Untangling human development and natural gradients: Implications of underlying correlation structure for linking landscapes and riverine ecosystems
Lucero, Yasmin; Steel, E. Ashley; Burnett, Kelly M.; Christiansen, Kelly
Increasingly, ecologists seek to identify and quantify relationships between landscape gradients and aquatic ecosystems. Considerable statistical challenges emerge in this effort, some of which are attributable to multicollinearity between human development and landscape gradients. In this paper, we measure the covariation between human development—such as agriculture and urbanization - and natural landscape gradients - such as valley form, climate and geology.
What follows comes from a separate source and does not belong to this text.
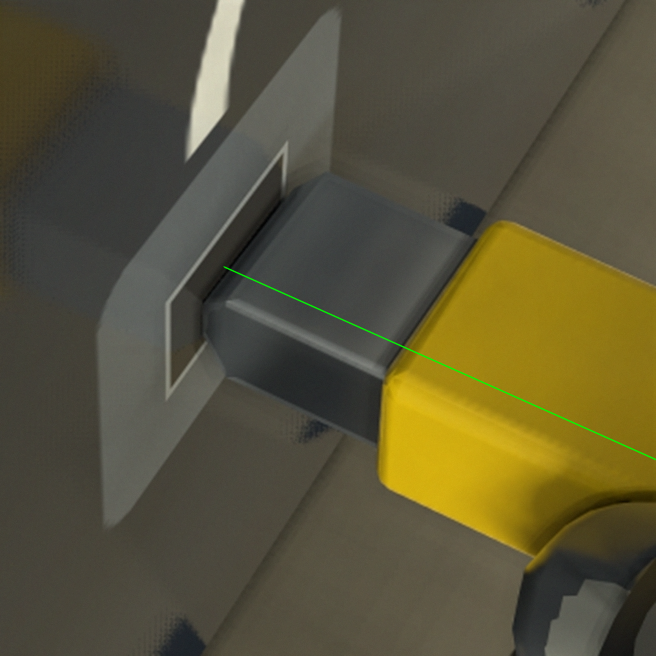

With a dataset of wade-able streams from coastal Oregon (USA), we use linear regression to quantify covariation between human activities and landscape gradients. We show that the correlation between human development and natural landscape gradients varies dramatically with the scale of observation. Similarly, we show how the correlation varies by region, even within a scale of interest. We then use a simulation experiment to demonstrate how this inherent covariation can hinder statistical efforts to identify mechanistic links between landscape gradients and features of aquatic ecosystems. We illustrate the negative consequences of the underlying correlation structure for statistical efforts: inflated goodness-of-fit metrics and inflated error terms on key coefficients that may undermine model building. We conclude by discussing the current best statistical practices for dealing with multicollinearity as well as the limitations of existing statistical tools.